Computing the long-term benefits of the license, Gautam thought of a tie-up with a business house with the license as his share of the capital. But then, Global Facilitators, the grandiose lobbying firm of his dreams, would be a non-starter, after all. So he racked his brains as to how to retain his lien on the license and yet make his ‘deals facilitating’ dream a reality.
It was at that juncture at a stag party, that he met Ranjit Palit, the Branch Manager of the Oriental Fire and General Insurance Company. When he was reasonably high, Palit came to articulate the genesis of the arson that plagued the general insurance business. With the common denominator being utmost good faith, he articulated that insuring others’ properties was like entrusting one’s wife to another’s safe keeping. While misplaced trust in the former could occasion a fraudulent claim, in case of the latter, it might lead to an alien paternity. Thus, the breach of warranty in both would leave behind the unwanted in the end.
Blaming it all upon the Loss Assessors, Palit reserved his choicest expletives for them all. He thought they were but a bunch of self-serving nincompoops with weak moral fibers. They were all superficial to the core sorely lacking the needed skills to separate the wheat from the chaff. Wouldn’t that let the bluffing claimants to take this mindless lot for a smooth ride of exaggeration? And lazy as they were with their assignments, they were all alacrity when it came to criticizing their colleagues’ work.

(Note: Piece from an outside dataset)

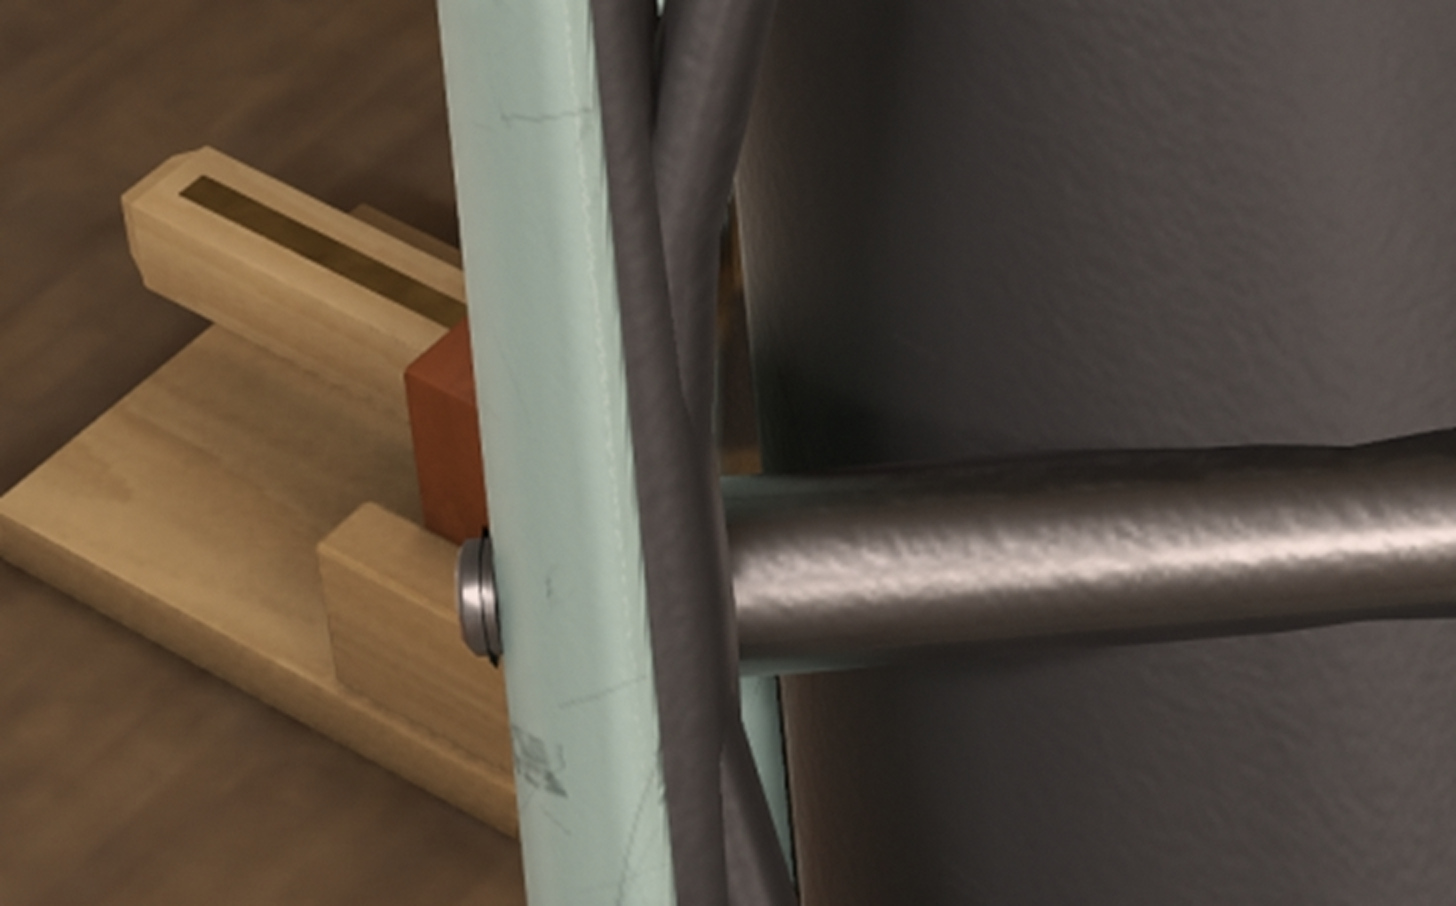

What was worse, he averred, with right inducements, they could be easily made to look the other way, even in the case of apparently untenable claims. With such Loss Assessors around, it was little wonder that the insurers might go under one day. As though to appear balanced, even after consuming a pint, Palit conceded to the presence of black sheep on the underwriting side of the fence as well. It was such who form a ‘nexus of loot’ with the insured and the Loss Assessors, he concluded.
As Palit’s lament opened up new vistas to his goal, Gautam saw a chance opening. What with the industrial license already in hand, he wondered whether he could manage a ‘loss to order’ for Palit’s Company. With the hope of redressing his economic distress with the insurer’s largesse, Gautam began befriending the by then inebriated Palit. And slowly but surely, Gautam ingratiated himself with Palit with an eye on arson monies. The feedback he got about the Loss Assessors confirmed Palit’s poor opinion about them. And that seemed a good omen to him.